IZI, a frontrunner in electric vehicle solutions which says it is on a mission to electrify Rwanda’s public transport sector, has, in just four months of operation, grown its initial fleet of five electric buses to an enviable height.

CEO of the startup, Alex Wilson, believes the grant is a testament to the success story of IZI.

“These results validate our E-Mobility-as-a-Service model. We’re not just reducing emissions; we’re proving that sustainable public transport is economically viable in Africa.

“Building on this success, IZI has secured an RWF 300,000,000 grant from the Rwanda Green Fund to deploy five additional electric buses in Kigali.

“These vehicles will represent the most advanced public transport in Rwanda to date, boasting features such as an independent intelligent driver’s cabin, air suspension balanced driver’s seat, full LCD dashboard, one-step entry, and a flat-floor design for improved passenger comfort,” he said.

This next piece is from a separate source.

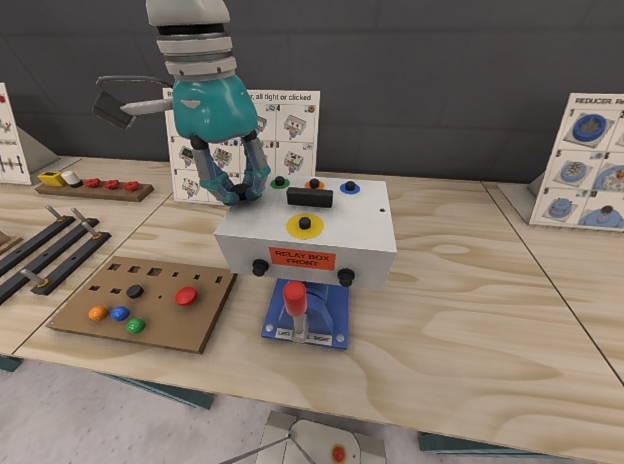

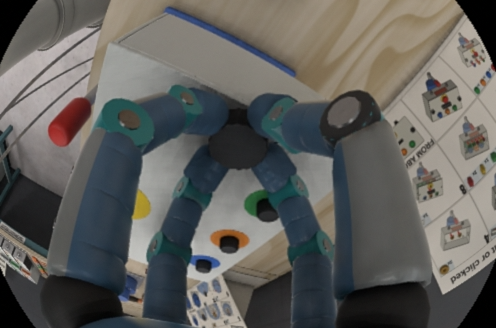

He added that the success of IZI’s pilot has led to strong demand from other Rwandan public bus operators.

IZI has now signed contracts with 4 leading transport companies for the deployment of over 100 buses, marking a significant expansion of its operations.

“Looking ahead, IZI plans to establish a state-of-the-art battery maintenance and repair facility in Kigali, supporting the entire EV ecosystem in Rwanda and positioning the country as a centre of innovation in the EV industry,” he added.